Au plan théologique, on ne peut considérer qu’il s’agit d’un suicide ou alors il faudrait considérer aussi comme des suicidés les résistants qui se défenestraient pour échapper à leurs tortionnaires et ne pas courir le risque de livrer leurs amis. Et ils seraient aussi des suicidés les malheureux enfermés dans les tours jumelles de New York fracassées par les terroristes, qui se jetaient dans le vide lorsque la chaleur de fournaise faisait éclater les vitres des gratte-ciel éventrés qui flambaient. Contrairement à Antigone et aux résistants, ces Américains, qui n’avaient pas de motivation politique, ne voulaient pas mourir et n’ont fait rien d’autre que de choisir une mort plus rapide pour abréger d’infernales tortures. Tous voulaient vivre, on leur prenait leur vie, on leur donnait la mort. À la suite d’Antigone, ils en ont voulu une autre. Comme à elle, c’était l’unique choix qui leur restait.
La mort d’Antigone, défi à l’injustice, au blasphème et la mort, flambe dans les mémoire à travers les millénaires et la fait resplendir comme un symbole de cette irrépressible liberté intérieure qui rend les faibles plus forts que les plus violents des tyrans.

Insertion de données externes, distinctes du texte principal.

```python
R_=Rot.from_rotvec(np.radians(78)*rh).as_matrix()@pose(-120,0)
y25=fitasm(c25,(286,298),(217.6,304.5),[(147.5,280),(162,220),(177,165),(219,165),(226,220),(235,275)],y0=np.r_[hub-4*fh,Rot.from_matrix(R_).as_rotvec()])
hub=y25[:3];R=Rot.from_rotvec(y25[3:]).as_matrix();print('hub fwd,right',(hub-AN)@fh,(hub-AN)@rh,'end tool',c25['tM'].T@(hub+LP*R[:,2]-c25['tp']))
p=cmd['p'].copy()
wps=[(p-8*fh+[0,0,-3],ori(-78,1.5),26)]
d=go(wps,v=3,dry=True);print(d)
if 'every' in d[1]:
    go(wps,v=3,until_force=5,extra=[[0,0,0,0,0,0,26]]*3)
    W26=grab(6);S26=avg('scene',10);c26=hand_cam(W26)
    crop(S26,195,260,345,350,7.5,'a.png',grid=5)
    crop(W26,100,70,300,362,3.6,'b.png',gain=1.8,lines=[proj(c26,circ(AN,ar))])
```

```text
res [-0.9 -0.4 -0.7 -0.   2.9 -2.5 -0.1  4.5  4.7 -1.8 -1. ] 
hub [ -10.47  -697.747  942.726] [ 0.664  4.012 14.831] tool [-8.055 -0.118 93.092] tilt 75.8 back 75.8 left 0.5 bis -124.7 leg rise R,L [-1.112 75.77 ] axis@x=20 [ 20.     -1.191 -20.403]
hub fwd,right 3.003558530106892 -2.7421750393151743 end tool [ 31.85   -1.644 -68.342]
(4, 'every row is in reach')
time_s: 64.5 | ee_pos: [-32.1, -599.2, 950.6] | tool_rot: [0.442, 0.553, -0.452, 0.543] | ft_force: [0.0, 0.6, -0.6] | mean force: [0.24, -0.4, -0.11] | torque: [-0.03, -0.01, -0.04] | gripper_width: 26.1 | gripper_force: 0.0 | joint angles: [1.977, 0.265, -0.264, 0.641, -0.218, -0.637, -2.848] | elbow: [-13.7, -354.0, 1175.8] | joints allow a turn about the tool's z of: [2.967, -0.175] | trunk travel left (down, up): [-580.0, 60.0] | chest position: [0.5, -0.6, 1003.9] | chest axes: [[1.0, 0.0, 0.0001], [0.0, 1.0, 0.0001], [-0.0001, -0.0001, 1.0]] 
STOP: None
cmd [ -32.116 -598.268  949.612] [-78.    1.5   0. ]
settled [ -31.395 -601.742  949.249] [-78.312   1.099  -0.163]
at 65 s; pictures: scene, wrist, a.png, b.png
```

Ce choix de la liberté intérieure est aussi, je crois, un dernier défi d`Antigone contre Créon. Étant sûre qu`elle va mourir, elle refuse de se laisser tuer par lui, donc elle accomplit sa mort elle-même. On présume que dans la tragédie grecque le sort représente la volunté des dieux qui arrangent tout. Mais dans la construction de cette pièce, les resultats du sort arrivent par les décisions humaines, tout en reflettant la volunté et l`orgueil des personnages. Le refus de Créon d`enterrer Polynice déclenche son conflit avec Antigone. Et puis, c`est la décision d`Antigone de se tuer vite qui dérange le timing, rend trop tard le repentir de Créon, et précipite les morts d`Hémon et d`Eurydice. En tout cas, le drame est inoubliable.